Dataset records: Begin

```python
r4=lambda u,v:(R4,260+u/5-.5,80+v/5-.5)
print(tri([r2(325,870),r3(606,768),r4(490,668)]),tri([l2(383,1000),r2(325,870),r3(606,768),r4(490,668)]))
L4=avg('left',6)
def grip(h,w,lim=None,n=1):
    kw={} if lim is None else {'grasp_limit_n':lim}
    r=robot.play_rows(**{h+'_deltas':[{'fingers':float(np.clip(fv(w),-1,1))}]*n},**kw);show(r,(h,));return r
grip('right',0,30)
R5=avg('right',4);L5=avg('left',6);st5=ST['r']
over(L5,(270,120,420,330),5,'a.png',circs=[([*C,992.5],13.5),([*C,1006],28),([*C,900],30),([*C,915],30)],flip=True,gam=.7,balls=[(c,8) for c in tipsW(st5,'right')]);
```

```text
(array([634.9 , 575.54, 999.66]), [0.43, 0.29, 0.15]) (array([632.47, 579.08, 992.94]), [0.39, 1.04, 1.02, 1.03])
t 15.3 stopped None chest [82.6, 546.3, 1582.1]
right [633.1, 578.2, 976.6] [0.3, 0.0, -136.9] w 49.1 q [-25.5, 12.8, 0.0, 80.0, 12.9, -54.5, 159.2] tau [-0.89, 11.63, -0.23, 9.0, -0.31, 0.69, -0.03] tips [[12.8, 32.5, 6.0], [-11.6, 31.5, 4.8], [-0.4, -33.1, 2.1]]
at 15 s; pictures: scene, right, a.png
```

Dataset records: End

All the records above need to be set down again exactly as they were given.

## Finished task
```python
r4=lambda u,v:(R4,260+u/5-.5,80+v/5-.5)
print(tri([r2(325,870),r3(606,768),r4(490,668)]),tri([l2(383,1000),r2(325,870),r3(606,768),r4(490,668)]))
L4=avg('left',6)
def grip(h,w,lim=None,n=1):
    kw={} if lim is None else {'grasp_limit_n':lim}
    r=robot.play_rows(**{h+'_deltas':[{'fingers':float(np.clip(fv(w),-1,1))}]*n},**kw);show(r,(h,));return r
grip('right',0,30)
R5=avg('right',4);L5=avg('left',6);st5=ST['r']
over(L5,(270,120,420,330),5,'a.png',circs=[([*C,992.5],13.5),([*C,1006],28),([*C,900],30),([*C,915],30)],flip=True,gam=.7,balls=[(c,8) for c in tipsW(st5,'right')]);
```

```text
(array([634.9 , 575.54, 999.66]), [0.43, 0.29, 0.15]) (array([632.47, 579.08, 992.94]), [0.39, 1.04, 1.02, 1.03])
t 15.3 stopped None chest [82.6, 546.3, 1582.1]
right [633.1, 578.2, 976.6] [0.3, 0.0, -136.9] w 49.1 q [-25.5, 12.8, 0.0, 80.0, 12.9, -54.5, 159.2] tau [-0.89, 11.63, -0.23, 9.0, -0.31, 0.69, -0.03] tips [[12.8, 32.5, 6.0], [-11.6, 31.5, 4.8], [-0.4, -33.1, 2.1]]
at 15 s; pictures: scene, right, a.png
```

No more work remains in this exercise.